Monday, Oct. 27, 1947
Not by Hate
In Germany, Yehudi Menuhin had fiddled for an all Allied audience, and for an all German one. He had also played a charity concert with Conductor Wilhelm Furtwangler, who has only recently been pronounced de-Nazified. But Yehudi wanted to play also for his own people.
At Tempelhof in Berlin, arrangements were made to seat 2,000 Jewish D.P.s. But when Yehudi showed up, he found only 600 in the audience. He demanded an investigation, learned that the camp paper at Dueppel Center had carried a long attack on him, signed by its editor, a man called Jonas of Lemberg:
"When I read of your 'human' deeds toward 'distressed German youth' and of how your new worshipers applauded you, I knew that in your audience there must have sat those two passionate lovers of music, Eppel and Kempke--SS men from the Kurewitz camp near Lemberg--who liked to have us sing while they shot our brothers down. . . . Wherever you travel our newspaper will follow you like a curse until your conscience awakes."
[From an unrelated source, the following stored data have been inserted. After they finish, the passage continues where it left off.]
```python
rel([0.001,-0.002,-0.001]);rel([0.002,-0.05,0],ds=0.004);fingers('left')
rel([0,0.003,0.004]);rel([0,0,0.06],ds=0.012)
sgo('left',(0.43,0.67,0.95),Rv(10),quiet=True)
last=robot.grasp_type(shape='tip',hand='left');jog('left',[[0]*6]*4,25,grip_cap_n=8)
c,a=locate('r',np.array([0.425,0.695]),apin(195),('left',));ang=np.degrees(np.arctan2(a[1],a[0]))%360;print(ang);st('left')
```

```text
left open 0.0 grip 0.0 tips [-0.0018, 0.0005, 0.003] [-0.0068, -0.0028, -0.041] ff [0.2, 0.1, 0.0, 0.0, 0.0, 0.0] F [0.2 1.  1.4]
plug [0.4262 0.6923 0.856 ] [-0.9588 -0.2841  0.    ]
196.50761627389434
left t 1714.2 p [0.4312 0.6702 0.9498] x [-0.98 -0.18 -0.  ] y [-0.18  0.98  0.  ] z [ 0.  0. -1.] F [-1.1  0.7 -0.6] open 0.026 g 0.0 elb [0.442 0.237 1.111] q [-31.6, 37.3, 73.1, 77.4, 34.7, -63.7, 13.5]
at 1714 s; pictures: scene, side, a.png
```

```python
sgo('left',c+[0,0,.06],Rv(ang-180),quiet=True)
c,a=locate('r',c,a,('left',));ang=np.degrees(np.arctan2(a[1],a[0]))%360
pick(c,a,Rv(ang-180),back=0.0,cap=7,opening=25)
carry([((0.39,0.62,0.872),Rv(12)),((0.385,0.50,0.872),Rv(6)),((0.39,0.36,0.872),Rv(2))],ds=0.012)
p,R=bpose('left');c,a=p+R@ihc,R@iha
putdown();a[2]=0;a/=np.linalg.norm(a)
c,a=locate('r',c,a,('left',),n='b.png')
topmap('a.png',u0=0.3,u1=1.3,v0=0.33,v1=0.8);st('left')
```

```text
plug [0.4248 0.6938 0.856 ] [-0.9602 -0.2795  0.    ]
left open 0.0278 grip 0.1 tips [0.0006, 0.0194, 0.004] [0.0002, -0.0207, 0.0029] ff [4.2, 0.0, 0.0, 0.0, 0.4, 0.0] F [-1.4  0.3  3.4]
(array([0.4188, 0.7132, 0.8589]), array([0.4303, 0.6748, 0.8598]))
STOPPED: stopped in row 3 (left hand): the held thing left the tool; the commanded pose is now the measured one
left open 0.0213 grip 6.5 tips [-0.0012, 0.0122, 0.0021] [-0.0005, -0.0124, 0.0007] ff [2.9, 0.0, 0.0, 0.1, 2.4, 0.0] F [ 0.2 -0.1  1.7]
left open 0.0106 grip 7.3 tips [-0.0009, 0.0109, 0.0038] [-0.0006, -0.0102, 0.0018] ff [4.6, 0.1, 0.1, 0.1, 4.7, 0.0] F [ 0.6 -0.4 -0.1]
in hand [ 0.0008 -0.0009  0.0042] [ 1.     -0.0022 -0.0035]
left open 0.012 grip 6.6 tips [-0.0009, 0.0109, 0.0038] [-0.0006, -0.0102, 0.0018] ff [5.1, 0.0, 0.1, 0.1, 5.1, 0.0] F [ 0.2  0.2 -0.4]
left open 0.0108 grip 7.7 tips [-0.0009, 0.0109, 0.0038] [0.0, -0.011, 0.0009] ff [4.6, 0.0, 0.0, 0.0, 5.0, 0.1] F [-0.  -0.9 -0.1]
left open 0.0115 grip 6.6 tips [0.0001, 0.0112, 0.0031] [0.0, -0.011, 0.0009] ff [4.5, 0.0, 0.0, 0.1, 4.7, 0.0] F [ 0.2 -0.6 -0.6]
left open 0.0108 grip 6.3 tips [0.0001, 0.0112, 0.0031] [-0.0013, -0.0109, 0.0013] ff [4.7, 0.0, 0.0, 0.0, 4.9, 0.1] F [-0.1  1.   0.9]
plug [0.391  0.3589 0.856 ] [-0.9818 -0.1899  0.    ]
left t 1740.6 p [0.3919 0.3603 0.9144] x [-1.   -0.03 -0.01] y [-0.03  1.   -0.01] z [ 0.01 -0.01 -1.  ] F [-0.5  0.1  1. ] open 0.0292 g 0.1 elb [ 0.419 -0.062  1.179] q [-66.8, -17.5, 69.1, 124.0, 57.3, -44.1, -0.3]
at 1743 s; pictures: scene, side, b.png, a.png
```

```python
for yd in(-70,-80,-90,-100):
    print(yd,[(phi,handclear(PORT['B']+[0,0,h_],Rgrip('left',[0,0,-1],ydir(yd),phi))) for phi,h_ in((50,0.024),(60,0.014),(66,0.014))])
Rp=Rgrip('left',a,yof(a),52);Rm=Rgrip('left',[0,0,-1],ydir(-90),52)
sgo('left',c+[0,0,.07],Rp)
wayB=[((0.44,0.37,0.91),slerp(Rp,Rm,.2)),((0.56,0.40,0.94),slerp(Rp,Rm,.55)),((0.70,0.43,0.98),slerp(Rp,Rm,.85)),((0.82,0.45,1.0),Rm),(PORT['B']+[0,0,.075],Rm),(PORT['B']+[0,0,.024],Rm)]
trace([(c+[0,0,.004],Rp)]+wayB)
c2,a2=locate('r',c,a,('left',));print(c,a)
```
Next day, at his own insistence, 31-year-old Jewish Violinist Menuhin faced 2,000 Jews at Dueppel Center. This time he left his fiddle at home. Yes, he had played for the Germans. "I have played for the hard-pressed wherever and whenever I could. . . . You are truly the victims of Naziism, but the tragedy is that you have grown to be like the Nazis. . . . You make your judgments on a racial basis, and you demand that art and music be harnessed in the cause of hate. Love and not hate will heal the world."
The audience greeted his remarks with stunned silence. But Yehudi at least convinced Editor Jonas that he was no traitor. Said Jonas: "If Menuhin offered us a concert today, we would all go. Perhaps it is too much to expect that those who have not experienced persecutions and camps should understand our feelings."